The residents have been protesting for over 100 days demanding closure of the smelter and this week 13 people were killed in police firing. The contentious expansion of the smelter was stayed by the Madras High Court on May 23. The Tamil Nadu Pollution Control Board also sprang into action and ordered the closure of the plant, leading to disconnection of power supply.
Sterlite Copper of the London-listed Vedanta group has been a habitual offender. It remained closed for weeks in 2013 after the case came up at the National Green Tribunal (NGT) and the Supreme Court found that it polluted the environment through harmful emissions and slapped a fine of Rs 100 crore.
The reports revealed that successive governments have been in cahoots with the company to provide exception from public consultation for the plant’s expansion, which now has been made mandatory by the High Court.
Flouting environmental norms, in the name of development and economic growth, has turned India into the capital of world pollution deaths in 2015.

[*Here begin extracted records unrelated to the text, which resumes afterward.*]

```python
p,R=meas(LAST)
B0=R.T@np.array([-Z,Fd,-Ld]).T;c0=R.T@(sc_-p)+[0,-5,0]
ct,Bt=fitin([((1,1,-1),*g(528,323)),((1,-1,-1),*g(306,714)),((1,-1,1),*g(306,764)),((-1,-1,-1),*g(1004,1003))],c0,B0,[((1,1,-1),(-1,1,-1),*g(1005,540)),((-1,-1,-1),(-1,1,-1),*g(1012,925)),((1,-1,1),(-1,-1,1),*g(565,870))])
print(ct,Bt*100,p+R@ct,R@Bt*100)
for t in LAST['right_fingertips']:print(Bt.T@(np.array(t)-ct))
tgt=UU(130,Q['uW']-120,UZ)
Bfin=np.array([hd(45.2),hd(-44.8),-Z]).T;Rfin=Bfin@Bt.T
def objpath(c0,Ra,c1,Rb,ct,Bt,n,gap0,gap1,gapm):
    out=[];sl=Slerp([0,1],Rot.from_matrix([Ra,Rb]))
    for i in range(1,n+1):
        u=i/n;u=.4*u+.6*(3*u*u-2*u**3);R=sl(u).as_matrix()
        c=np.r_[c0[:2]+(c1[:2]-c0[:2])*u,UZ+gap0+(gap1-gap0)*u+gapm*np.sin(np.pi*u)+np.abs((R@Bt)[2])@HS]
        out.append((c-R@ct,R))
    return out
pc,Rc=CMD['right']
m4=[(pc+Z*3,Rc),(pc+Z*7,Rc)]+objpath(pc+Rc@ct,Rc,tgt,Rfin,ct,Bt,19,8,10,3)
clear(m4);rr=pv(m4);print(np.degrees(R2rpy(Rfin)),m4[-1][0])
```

According to a report released last October by The Lancet Commission on Pollution and Health, out of nine million deaths worldwide, 2.5 million die prematurely in India. Another report on global climate change and its impact on health showed that India has had over 5 lakh premature deaths, second highest in the world, attributable to air pollution and Particulate Matter (PM) 2.5 concentration in the air.
As if that were not enough, India ranked among five worst nations in curbing environmental pollution as per a new green index released during the annual World Economic Forum meet in Davos this January.
Despite growing concerns world over, the country’s obsession for economic growth coupled with corruption, continues to undermine environmental protection and human rights.
When governments do not pay heed, people and activists resort to courts and tribunals, which is often a lengthy process and many a times rendered ineffective due to mighty executive arm of the government.
In such situation of despondency, shareholders must assume high moral responsibility towards people and environment by holding the company to account.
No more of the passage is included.